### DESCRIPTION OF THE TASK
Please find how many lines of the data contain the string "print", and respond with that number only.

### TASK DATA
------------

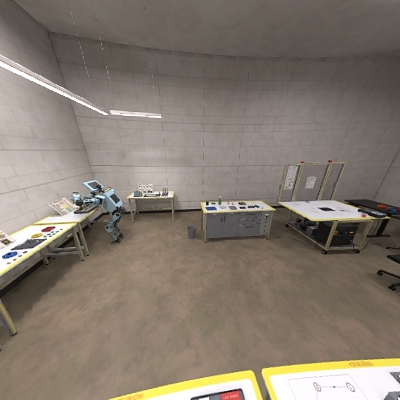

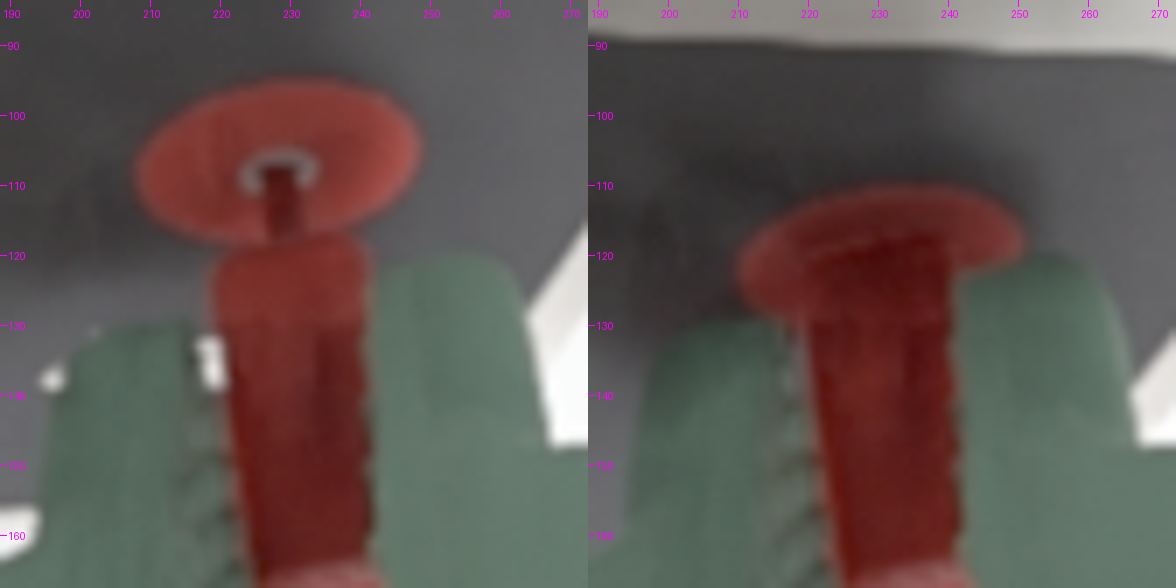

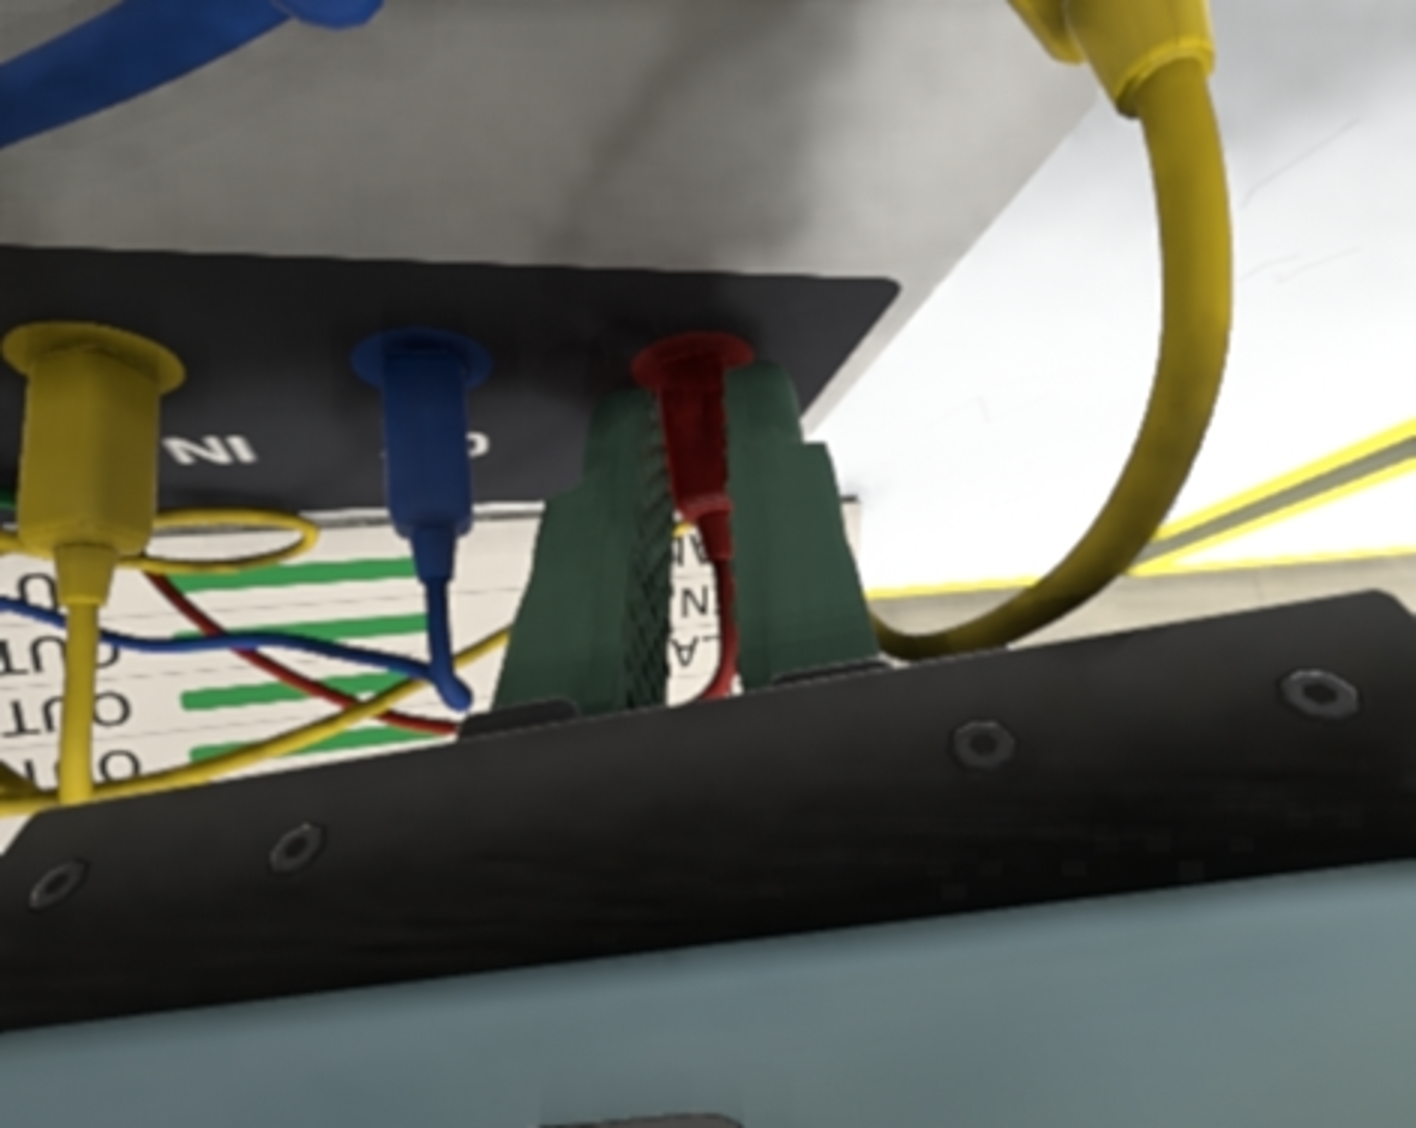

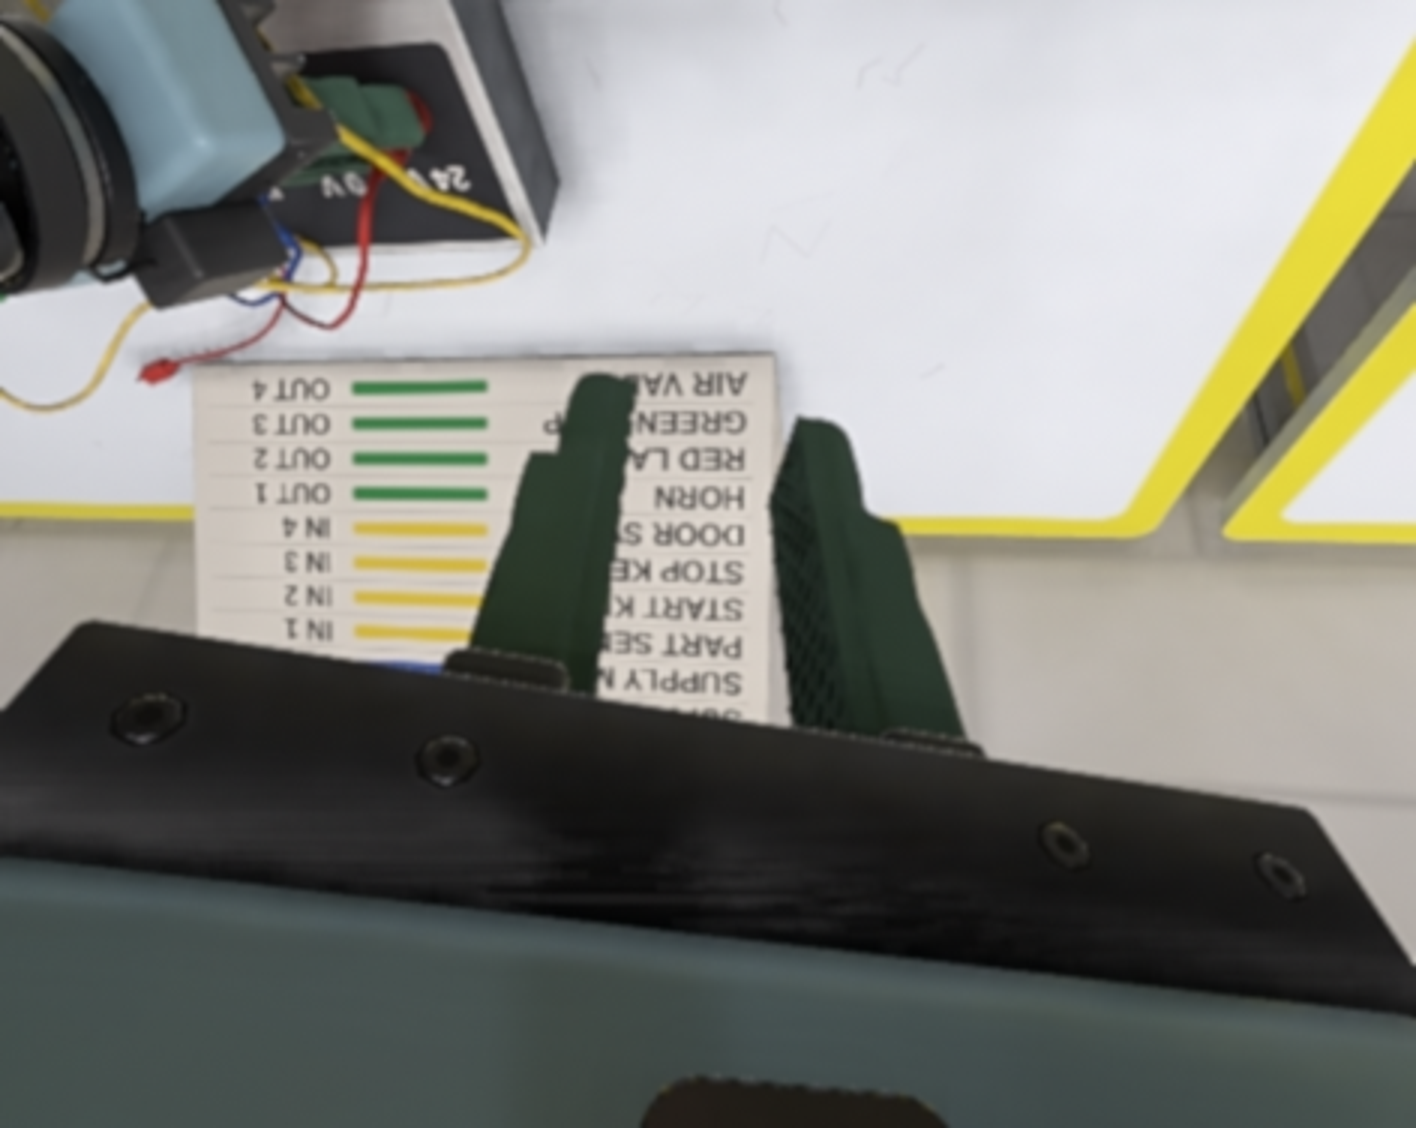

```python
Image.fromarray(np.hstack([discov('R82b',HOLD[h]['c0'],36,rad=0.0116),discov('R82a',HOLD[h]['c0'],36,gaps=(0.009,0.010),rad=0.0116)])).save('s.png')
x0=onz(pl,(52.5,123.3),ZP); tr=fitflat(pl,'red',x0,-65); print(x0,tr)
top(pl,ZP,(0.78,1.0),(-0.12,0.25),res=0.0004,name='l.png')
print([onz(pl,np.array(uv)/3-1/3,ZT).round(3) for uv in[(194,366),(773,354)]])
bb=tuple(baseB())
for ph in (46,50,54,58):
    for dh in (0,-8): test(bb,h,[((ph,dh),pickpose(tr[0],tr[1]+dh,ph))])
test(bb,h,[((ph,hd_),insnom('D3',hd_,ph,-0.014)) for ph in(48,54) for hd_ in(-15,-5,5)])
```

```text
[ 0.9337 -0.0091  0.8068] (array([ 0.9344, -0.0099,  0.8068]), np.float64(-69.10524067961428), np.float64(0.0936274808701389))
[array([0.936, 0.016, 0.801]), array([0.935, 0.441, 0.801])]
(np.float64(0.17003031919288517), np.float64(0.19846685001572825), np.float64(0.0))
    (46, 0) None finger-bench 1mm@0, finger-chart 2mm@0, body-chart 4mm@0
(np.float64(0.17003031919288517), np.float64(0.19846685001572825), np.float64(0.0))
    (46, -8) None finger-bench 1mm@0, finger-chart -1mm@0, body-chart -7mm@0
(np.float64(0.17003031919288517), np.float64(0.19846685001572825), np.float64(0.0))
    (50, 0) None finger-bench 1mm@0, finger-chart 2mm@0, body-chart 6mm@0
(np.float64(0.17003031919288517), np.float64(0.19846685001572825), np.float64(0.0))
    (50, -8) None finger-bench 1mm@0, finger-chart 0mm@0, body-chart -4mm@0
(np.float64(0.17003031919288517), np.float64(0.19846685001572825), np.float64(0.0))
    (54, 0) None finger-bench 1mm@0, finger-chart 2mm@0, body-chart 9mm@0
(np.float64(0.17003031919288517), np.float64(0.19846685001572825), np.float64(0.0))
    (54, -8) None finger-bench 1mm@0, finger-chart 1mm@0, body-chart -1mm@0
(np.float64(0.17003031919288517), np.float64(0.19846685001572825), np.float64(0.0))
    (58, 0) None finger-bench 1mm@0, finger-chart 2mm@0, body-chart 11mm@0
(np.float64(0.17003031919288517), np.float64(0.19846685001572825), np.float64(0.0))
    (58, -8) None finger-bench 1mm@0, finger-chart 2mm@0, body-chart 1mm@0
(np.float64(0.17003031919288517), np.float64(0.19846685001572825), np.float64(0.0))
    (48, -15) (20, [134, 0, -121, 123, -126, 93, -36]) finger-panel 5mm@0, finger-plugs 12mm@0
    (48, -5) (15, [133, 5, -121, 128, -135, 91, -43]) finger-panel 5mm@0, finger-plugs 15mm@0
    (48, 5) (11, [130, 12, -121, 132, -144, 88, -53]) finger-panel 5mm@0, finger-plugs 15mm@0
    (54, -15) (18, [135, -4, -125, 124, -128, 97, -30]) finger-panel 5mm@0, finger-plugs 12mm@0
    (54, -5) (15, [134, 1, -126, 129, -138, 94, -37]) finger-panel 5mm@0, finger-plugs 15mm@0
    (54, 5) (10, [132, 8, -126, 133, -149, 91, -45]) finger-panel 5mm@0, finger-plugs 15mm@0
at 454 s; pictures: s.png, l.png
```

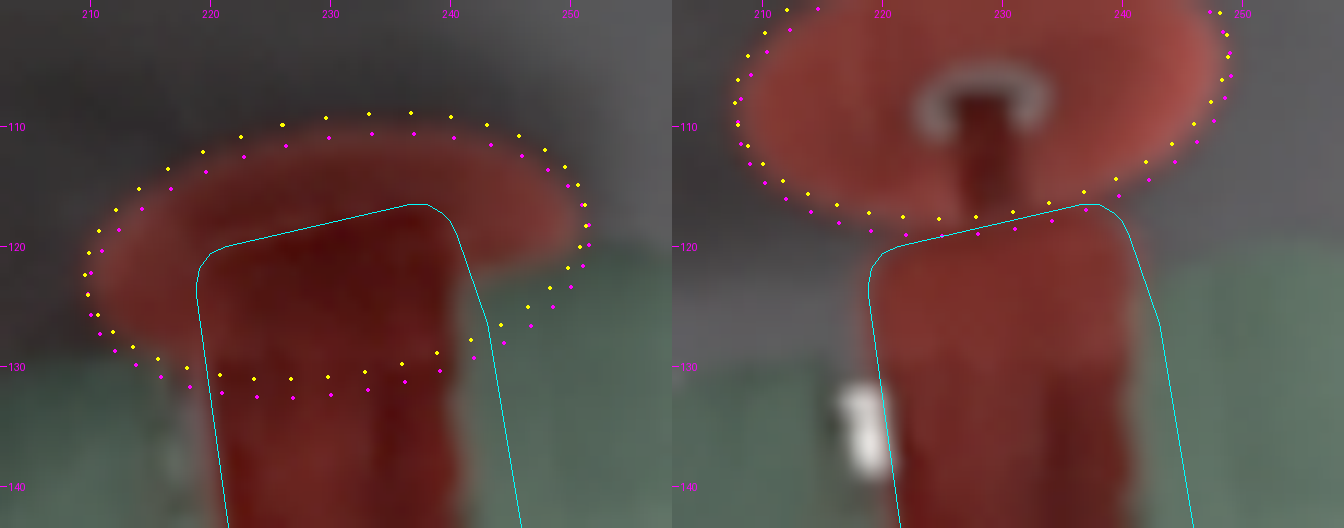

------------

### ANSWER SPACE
2